A mediados de la década del 90, a Enzo Francescoli le preguntaron por qué se había convertido en ídolo de River. “Yo creo que pasé la línea mágica. Al superar eso, los hinchas deciden que estás más allá del bien y del mal”, explicó el uruguayo. Pero también puede suceder lo contrario: dirigentes y hasta símbolos deportivos que eran muy queridos en el propio River, como José María Aguilar y Daniel Passarella, un día cruzaron la línea opuesta y ya no pudieron volver al club. Fue pasar otra línea invisible y repentina: un quiebre en la convivencia popular que, por supuesto, ocurre en otros equipos. ¿Y también en los torneos?
Es posible que el Barracas Central-Patronato de anoche quede tapado mañana por otra indignación, un nuevo partido u otro hechizo característico del fútbol –la nueva camiseta de, lo que dijo tal, lo que tuiteó fulano-, pero también es posible plantear que los campeonatos argentinos entraron en una zona de riesgo: que sobrepasen la línea de la credibilidad. Que dejen de ser creíbles. O que, para muchos, ya no lo sean.
La gestión de Claudio Tapia en la AFA tiene puntos a favor: es tan cierto que los resultados son distorsionadores por naturaleza (no habría sido lo mismo una derrota por penales en las semifinales de la Copa América ante Colombia) como que, bajo su presidencia, se conformó una estructura alrededor de las selecciones.
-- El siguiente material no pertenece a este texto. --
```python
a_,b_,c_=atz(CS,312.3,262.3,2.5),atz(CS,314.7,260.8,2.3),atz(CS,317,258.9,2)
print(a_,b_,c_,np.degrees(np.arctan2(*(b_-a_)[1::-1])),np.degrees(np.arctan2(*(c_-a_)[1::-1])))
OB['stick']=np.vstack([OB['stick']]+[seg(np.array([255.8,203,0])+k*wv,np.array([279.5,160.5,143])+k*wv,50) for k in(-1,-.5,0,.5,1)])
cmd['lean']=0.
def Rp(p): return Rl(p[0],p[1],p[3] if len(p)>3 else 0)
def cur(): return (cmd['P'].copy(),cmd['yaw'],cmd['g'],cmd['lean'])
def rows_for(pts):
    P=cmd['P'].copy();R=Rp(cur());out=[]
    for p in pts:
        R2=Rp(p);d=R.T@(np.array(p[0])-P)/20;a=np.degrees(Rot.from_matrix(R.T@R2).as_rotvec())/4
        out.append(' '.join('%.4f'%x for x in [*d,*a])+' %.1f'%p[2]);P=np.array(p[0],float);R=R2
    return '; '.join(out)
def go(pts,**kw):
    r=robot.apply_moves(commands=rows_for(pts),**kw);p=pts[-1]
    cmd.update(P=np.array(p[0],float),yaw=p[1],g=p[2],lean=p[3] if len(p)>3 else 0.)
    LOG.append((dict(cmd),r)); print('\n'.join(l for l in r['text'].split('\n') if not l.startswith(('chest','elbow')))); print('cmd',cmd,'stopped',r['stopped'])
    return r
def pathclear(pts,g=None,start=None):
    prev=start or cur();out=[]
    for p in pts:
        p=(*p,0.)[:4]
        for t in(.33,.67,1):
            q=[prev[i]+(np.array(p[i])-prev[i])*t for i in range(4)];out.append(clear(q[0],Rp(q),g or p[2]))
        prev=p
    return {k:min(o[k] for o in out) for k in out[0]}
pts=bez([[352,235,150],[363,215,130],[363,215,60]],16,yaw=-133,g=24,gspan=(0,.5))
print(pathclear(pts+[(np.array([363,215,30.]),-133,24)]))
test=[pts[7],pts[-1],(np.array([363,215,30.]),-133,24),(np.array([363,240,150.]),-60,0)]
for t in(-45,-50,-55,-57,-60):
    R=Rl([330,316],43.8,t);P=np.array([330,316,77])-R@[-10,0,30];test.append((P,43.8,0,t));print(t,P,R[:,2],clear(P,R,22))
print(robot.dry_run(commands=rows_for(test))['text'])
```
Que Lionel Messi se siente cobijado en Ezeiza como antes sólo le pasaba en Barcelona, que ex jugadores de mucha experiencia en Mundiales asesoran a Lionel Scaloni, que la economía de la institución parece saneada y que el fútbol femenino empezó su camino a la semiprofesionalización.
Pero sólo mirando hacia el costado –por ingenuidad, por conveniencia o por acuerdos- se pueden pasar por alto los usos y abusos en los cambios de reglamentos y las actuaciones arbitrales a favor de los intereses del poder en los campeonatos locales.
Es cierto que el tema no nació en esta dirigencia ni en Argentina y que la AFA no es el único poder de la pelota: no conviene romantizar a Julio Grondona ni a otros países, como tampoco pedirle ética únicamente al fútbol –ni creerles a personajes que se movieron mucho tiempo en las tinieblas y ahora se embanderan a favor de la blancura, o a quienes hablan en nombre de intereses-. Pero escenas y escándalos que primero se veían a distancia y a cuentagotas en los Federales y luego en el Ascenso llegaron anoche en Primera, ya con televisión y con VAR.
Se suma a la cotidianidad de torneos de 28 equipos (Primera) y 37 (Nacional), a técnicos que dirigen a pesar a no haber mostrado su habilitación (Carlos Tevez) y a torneos que cambiaron de reglamento en medio de la temporada para agilizar ascensos amigos, como si los campeonatos fueran de los dirigentes de fútbol y no del fútbol en sí. No es ninguna revelación que los poderes -y eso incluye a la AFA, la FIFA o el COI, por nombrar sólo el deporte- funcionan poniendo y sacando leyes a su necesidad. Suena elegante hablar de estatutos o leyes, pero sería menos cínico hablar de pulgares arriba o pulgares abajo.
Ser hincha es, por definición, dejarse mentir, aceptar una ficción. Aún en un país en crisis, los estadios están llenos. El poder de los clubes es que, durante dos horas, los hinchas se toman vacaciones de sí mismo y se olvidan del resto, hasta de la inflación. Pero ahora, incluso, parecen actuar como un refugio de torneos que coquetean con pasar la otra línea invisible, pero sombría, la de la posible pérdida de credibilidad. La tentación de creer mucho más en tu equipo que en el fútbol está servida.